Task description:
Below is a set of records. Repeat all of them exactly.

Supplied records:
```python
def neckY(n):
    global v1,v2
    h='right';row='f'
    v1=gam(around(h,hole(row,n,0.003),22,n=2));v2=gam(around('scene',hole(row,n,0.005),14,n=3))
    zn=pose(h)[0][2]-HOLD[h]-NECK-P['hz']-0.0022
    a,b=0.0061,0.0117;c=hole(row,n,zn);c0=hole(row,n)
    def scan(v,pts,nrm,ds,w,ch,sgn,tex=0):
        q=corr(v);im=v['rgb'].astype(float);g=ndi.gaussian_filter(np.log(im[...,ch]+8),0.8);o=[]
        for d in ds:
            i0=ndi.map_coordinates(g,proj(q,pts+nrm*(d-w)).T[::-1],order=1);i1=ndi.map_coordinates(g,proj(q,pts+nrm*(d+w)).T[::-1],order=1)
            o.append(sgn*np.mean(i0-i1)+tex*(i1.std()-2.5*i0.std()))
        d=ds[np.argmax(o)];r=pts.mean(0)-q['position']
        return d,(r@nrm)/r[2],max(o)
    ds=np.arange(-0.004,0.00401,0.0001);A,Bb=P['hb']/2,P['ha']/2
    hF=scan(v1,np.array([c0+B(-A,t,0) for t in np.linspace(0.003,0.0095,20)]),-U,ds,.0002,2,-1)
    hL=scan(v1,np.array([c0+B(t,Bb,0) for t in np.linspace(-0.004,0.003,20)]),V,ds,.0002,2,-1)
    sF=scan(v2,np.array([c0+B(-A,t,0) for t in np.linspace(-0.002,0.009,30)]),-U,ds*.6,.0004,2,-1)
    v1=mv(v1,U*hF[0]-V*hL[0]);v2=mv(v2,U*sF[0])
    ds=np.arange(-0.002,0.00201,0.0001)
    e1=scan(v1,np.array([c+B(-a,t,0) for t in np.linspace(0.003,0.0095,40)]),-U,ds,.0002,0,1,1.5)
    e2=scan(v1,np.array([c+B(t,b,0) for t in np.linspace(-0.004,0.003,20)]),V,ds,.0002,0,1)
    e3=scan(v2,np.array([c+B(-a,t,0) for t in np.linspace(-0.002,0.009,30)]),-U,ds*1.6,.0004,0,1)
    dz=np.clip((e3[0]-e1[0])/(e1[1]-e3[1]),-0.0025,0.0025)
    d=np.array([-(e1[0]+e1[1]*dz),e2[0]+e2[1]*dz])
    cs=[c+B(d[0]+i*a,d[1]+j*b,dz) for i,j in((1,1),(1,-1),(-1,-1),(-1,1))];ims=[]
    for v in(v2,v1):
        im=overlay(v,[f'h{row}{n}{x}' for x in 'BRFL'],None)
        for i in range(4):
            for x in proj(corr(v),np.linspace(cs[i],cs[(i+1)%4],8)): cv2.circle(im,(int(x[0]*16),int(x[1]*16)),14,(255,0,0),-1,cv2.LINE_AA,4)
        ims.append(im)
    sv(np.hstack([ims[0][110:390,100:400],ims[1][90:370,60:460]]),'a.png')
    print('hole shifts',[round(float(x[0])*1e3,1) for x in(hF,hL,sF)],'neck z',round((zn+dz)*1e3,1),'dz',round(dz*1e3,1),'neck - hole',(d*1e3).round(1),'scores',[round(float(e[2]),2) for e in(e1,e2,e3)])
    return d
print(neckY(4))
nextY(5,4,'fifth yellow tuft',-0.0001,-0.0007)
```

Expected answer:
```python
def neckY(n):
    global v1,v2
    h='right';row='f'
    v1=gam(around(h,hole(row,n,0.003),22,n=2));v2=gam(around('scene',hole(row,n,0.005),14,n=3))
    zn=pose(h)[0][2]-HOLD[h]-NECK-P['hz']-0.0022
    a,b=0.0061,0.0117;c=hole(row,n,zn);c0=hole(row,n)
    def scan(v,pts,nrm,ds,w,ch,sgn,tex=0):
        q=corr(v);im=v['rgb'].astype(float);g=ndi.gaussian_filter(np.log(im[...,ch]+8),0.8);o=[]
        for d in ds:
            i0=ndi.map_coordinates(g,proj(q,pts+nrm*(d-w)).T[::-1],order=1);i1=ndi.map_coordinates(g,proj(q,pts+nrm*(d+w)).T[::-1],order=1)
            o.append(sgn*np.mean(i0-i1)+tex*(i1.std()-2.5*i0.std()))
        d=ds[np.argmax(o)];r=pts.mean(0)-q['position']
        return d,(r@nrm)/r[2],max(o)
    ds=np.arange(-0.004,0.00401,0.0001);A,Bb=P['hb']/2,P['ha']/2
    hF=scan(v1,np.array([c0+B(-A,t,0) for t in np.linspace(0.003,0.0095,20)]),-U,ds,.0002,2,-1)
    hL=scan(v1,np.array([c0+B(t,Bb,0) for t in np.linspace(-0.004,0.003,20)]),V,ds,.0002,2,-1)
    sF=scan(v2,np.array([c0+B(-A,t,0) for t in np.linspace(-0.002,0.009,30)]),-U,ds*.6,.0004,2,-1)
    v1=mv(v1,U*hF[0]-V*hL[0]);v2=mv(v2,U*sF[0])
    ds=np.arange(-0.002,0.00201,0.0001)
    e1=scan(v1,np.array([c+B(-a,t,0) for t in np.linspace(0.003,0.0095,40)]),-U,ds,.0002,0,1,1.5)
    e2=scan(v1,np.array([c+B(t,b,0) for t in np.linspace(-0.004,0.003,20)]),V,ds,.0002,0,1)
    e3=scan(v2,np.array([c+B(-a,t,0) for t in np.linspace(-0.002,0.009,30)]),-U,ds*1.6,.0004,0,1)
    dz=np.clip((e3[0]-e1[0])/(e1[1]-e3[1]),-0.0025,0.0025)
    d=np.array([-(e1[0]+e1[1]*dz),e2[0]+e2[1]*dz])
    cs=[c+B(d[0]+i*a,d[1]+j*b,dz) for i,j in((1,1),(1,-1),(-1,-1),(-1,1))];ims=[]
    for v in(v2,v1):
        im=overlay(v,[f'h{row}{n}{x}' for x in 'BRFL'],None)
        for i in range(4):
            for x in proj(corr(v),np.linspace(cs[i],cs[(i+1)%4],8)): cv2.circle(im,(int(x[0]*16),int(x[1]*16)),14,(255,0,0),-1,cv2.LINE_AA,4)
        ims.append(im)
    sv(np.hstack([ims[0][110:390,100:400],ims[1][90:370,60:460]]),'a.png')
    print('hole shifts',[round(float(x[0])*1e3,1) for x in(hF,hL,sF)],'neck z',round((zn+dz)*1e3,1),'dz',round(dz*1e3,1),'neck - hole',(d*1e3).round(1),'scores',[round(float(e[2]),2) for e in(e1,e2,e3)])
    return d
print(neckY(4))
nextY(5,4,'fifth yellow tuft',-0.0001,-0.0007)
```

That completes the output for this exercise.